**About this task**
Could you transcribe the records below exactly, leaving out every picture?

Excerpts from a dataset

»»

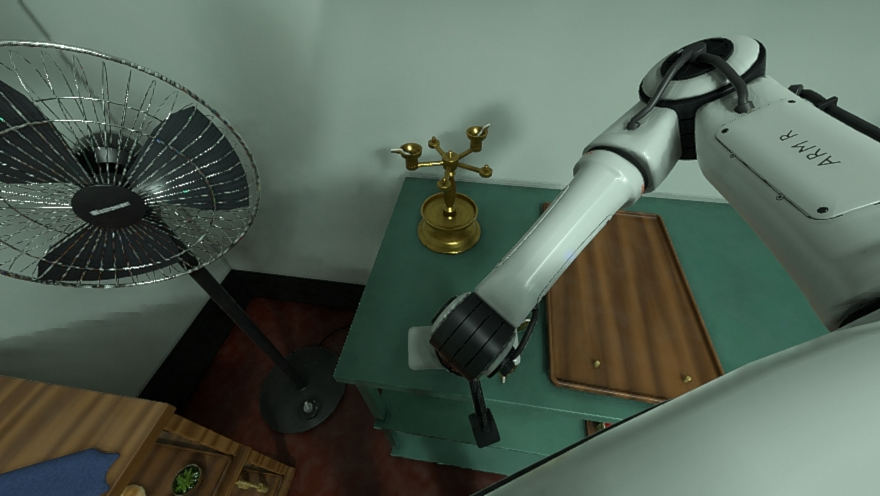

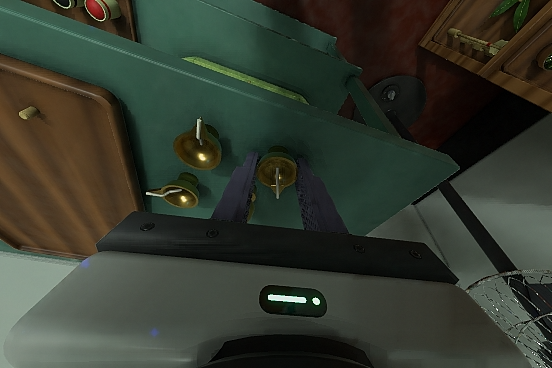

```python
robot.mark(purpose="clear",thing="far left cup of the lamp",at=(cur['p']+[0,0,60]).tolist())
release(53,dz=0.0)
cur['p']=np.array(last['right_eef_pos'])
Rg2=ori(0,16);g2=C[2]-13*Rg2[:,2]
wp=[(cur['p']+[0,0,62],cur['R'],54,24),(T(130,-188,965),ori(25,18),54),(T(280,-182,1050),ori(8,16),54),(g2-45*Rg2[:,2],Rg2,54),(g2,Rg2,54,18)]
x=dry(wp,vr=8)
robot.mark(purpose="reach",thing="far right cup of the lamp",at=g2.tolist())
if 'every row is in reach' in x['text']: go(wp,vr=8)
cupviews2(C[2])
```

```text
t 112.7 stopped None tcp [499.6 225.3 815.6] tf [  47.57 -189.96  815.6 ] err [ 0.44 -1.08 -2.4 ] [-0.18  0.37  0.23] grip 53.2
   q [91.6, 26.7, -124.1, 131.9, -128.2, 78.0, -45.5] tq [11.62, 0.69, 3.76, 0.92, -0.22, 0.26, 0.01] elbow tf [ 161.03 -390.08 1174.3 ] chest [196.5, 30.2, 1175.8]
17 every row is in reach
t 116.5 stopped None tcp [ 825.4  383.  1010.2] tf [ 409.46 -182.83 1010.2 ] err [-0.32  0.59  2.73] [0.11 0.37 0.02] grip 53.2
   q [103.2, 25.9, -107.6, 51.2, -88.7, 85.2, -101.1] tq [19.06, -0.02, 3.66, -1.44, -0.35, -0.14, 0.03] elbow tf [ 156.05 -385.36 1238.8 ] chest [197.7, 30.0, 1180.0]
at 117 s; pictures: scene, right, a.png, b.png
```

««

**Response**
```python
robot.mark(purpose="clear",thing="far left cup of the lamp",at=(cur['p']+[0,0,60]).tolist())
release(53,dz=0.0)
cur['p']=np.array(last['right_eef_pos'])
Rg2=ori(0,16);g2=C[2]-13*Rg2[:,2]
wp=[(cur['p']+[0,0,62],cur['R'],54,24),(T(130,-188,965),ori(25,18),54),(T(280,-182,1050),ori(8,16),54),(g2-45*Rg2[:,2],Rg2,54),(g2,Rg2,54,18)]
x=dry(wp,vr=8)
robot.mark(purpose="reach",thing="far right cup of the lamp",at=g2.tolist())
if 'every row is in reach' in x['text']: go(wp,vr=8)
cupviews2(C[2])
```

```text
t 112.7 stopped None tcp [499.6 225.3 815.6] tf [  47.57 -189.96  815.6 ] err [ 0.44 -1.08 -2.4 ] [-0.18  0.37  0.23] grip 53.2
   q [91.6, 26.7, -124.1, 131.9, -128.2, 78.0, -45.5] tq [11.62, 0.69, 3.76, 0.92, -0.22, 0.26, 0.01] elbow tf [ 161.03 -390.08 1174.3 ] chest [196.5, 30.2, 1175.8]
17 every row is in reach
t 116.5 stopped None tcp [ 825.4  383.  1010.2] tf [ 409.46 -182.83 1010.2 ] err [-0.32  0.59  2.73] [0.11 0.37 0.02] grip 53.2
   q [103.2, 25.9, -107.6, 51.2, -88.7, 85.2, -101.1] tq [19.06, -0.02, 3.66, -1.44, -0.35, -0.14, 0.03] elbow tf [ 156.05 -385.36 1238.8 ] chest [197.7, 30.0, 1180.0]
at 117 s; pictures: scene, right, a.png, b.png
```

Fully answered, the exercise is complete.